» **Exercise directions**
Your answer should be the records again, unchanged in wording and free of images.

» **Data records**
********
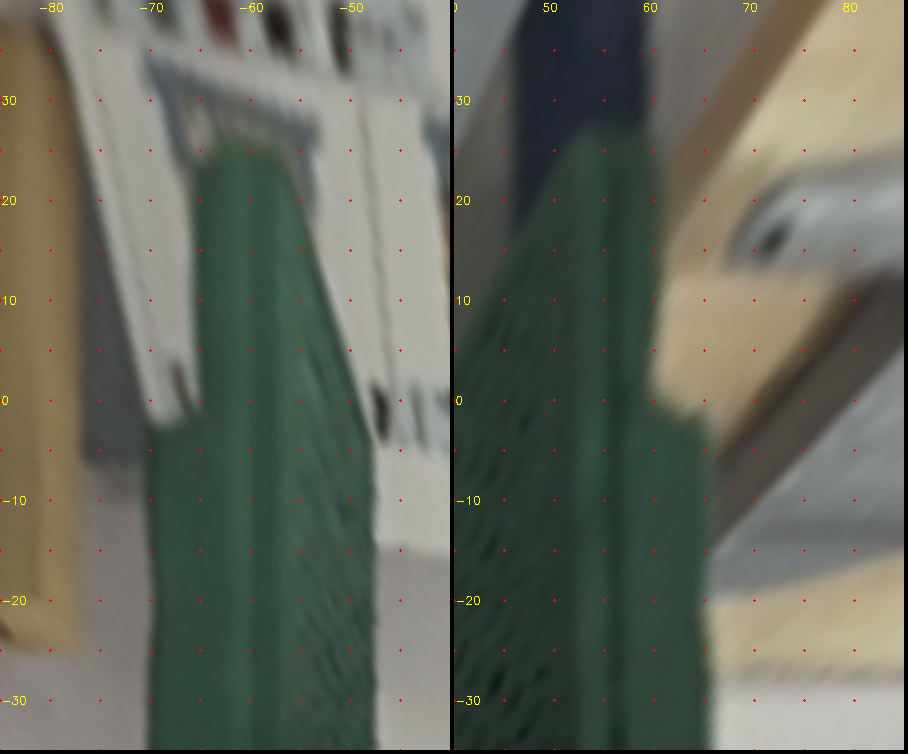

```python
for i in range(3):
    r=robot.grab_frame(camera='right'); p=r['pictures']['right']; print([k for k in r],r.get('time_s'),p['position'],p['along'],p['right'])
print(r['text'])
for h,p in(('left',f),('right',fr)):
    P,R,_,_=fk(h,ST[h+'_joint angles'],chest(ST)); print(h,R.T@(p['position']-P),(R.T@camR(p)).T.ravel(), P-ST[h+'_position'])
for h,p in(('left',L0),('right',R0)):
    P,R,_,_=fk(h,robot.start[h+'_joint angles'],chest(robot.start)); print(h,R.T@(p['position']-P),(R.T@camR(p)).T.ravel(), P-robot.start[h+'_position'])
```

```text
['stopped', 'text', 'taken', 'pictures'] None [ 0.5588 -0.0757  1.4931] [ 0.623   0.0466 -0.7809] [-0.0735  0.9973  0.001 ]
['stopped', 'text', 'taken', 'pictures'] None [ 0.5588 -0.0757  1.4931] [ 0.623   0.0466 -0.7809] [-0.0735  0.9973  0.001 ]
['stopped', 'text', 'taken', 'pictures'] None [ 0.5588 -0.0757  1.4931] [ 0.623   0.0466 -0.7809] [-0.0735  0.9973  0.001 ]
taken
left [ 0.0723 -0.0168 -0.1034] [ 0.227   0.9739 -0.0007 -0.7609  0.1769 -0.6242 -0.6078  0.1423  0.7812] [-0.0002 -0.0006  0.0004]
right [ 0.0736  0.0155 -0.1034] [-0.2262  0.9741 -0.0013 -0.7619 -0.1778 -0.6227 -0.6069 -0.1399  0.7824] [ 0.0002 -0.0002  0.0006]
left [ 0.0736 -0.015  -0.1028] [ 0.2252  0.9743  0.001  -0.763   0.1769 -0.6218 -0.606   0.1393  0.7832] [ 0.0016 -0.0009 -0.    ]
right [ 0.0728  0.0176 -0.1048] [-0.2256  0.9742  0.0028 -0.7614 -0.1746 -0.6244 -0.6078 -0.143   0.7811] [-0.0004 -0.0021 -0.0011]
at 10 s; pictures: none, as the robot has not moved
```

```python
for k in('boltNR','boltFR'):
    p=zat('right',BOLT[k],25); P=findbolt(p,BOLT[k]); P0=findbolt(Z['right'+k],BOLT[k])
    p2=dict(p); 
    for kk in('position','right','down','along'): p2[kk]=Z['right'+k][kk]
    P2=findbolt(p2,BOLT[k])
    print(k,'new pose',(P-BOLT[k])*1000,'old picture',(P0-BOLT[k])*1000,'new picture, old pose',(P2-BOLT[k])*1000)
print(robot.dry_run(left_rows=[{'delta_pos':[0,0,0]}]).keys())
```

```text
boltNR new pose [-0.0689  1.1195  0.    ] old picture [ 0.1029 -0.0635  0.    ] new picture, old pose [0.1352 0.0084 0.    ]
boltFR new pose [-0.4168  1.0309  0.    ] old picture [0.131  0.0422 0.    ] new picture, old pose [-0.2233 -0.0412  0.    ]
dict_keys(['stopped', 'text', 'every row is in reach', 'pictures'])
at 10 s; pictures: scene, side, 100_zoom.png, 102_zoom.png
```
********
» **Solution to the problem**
```python
for i in range(3):
    r=robot.grab_frame(camera='right'); p=r['pictures']['right']; print([k for k in r],r.get('time_s'),p['position'],p['along'],p['right'])
print(r['text'])
for h,p in(('left',f),('right',fr)):
    P,R,_,_=fk(h,ST[h+'_joint angles'],chest(ST)); print(h,R.T@(p['position']-P),(R.T@camR(p)).T.ravel(), P-ST[h+'_position'])
for h,p in(('left',L0),('right',R0)):
    P,R,_,_=fk(h,robot.start[h+'_joint angles'],chest(robot.start)); print(h,R.T@(p['position']-P),(R.T@camR(p)).T.ravel(), P-robot.start[h+'_position'])
```

```text
['stopped', 'text', 'taken', 'pictures'] None [ 0.5588 -0.0757  1.4931] [ 0.623   0.0466 -0.7809] [-0.0735  0.9973  0.001 ]
['stopped', 'text', 'taken', 'pictures'] None [ 0.5588 -0.0757  1.4931] [ 0.623   0.0466 -0.7809] [-0.0735  0.9973  0.001 ]
['stopped', 'text', 'taken', 'pictures'] None [ 0.5588 -0.0757  1.4931] [ 0.623   0.0466 -0.7809] [-0.0735  0.9973  0.001 ]
taken
left [ 0.0723 -0.0168 -0.1034] [ 0.227   0.9739 -0.0007 -0.7609  0.1769 -0.6242 -0.6078  0.1423  0.7812] [-0.0002 -0.0006  0.0004]
right [ 0.0736  0.0155 -0.1034] [-0.2262  0.9741 -0.0013 -0.7619 -0.1778 -0.6227 -0.6069 -0.1399  0.7824] [ 0.0002 -0.0002  0.0006]
left [ 0.0736 -0.015  -0.1028] [ 0.2252  0.9743  0.001  -0.763   0.1769 -0.6218 -0.606   0.1393  0.7832] [ 0.0016 -0.0009 -0.    ]
right [ 0.0728  0.0176 -0.1048] [-0.2256  0.9742  0.0028 -0.7614 -0.1746 -0.6244 -0.6078 -0.143   0.7811] [-0.0004 -0.0021 -0.0011]
at 10 s; pictures: none, as the robot has not moved
```

```python
for k in('boltNR','boltFR'):
    p=zat('right',BOLT[k],25); P=findbolt(p,BOLT[k]); P0=findbolt(Z['right'+k],BOLT[k])
    p2=dict(p); 
    for kk in('position','right','down','along'): p2[kk]=Z['right'+k][kk]
    P2=findbolt(p2,BOLT[k])
    print(k,'new pose',(P-BOLT[k])*1000,'old picture',(P0-BOLT[k])*1000,'new picture, old pose',(P2-BOLT[k])*1000)
print(robot.dry_run(left_rows=[{'delta_pos':[0,0,0]}]).keys())
```

```text
boltNR new pose [-0.0689  1.1195  0.    ] old picture [ 0.1029 -0.0635  0.    ] new picture, old pose [0.1352 0.0084 0.    ]
boltFR new pose [-0.4168  1.0309  0.    ] old picture [0.131  0.0422 0.    ] new picture, old pose [-0.2233 -0.0412  0.    ]
dict_keys(['stopped', 'text', 'every row is in reach', 'pictures'])
at 10 s; pictures: scene, side, 100_zoom.png, 102_zoom.png
```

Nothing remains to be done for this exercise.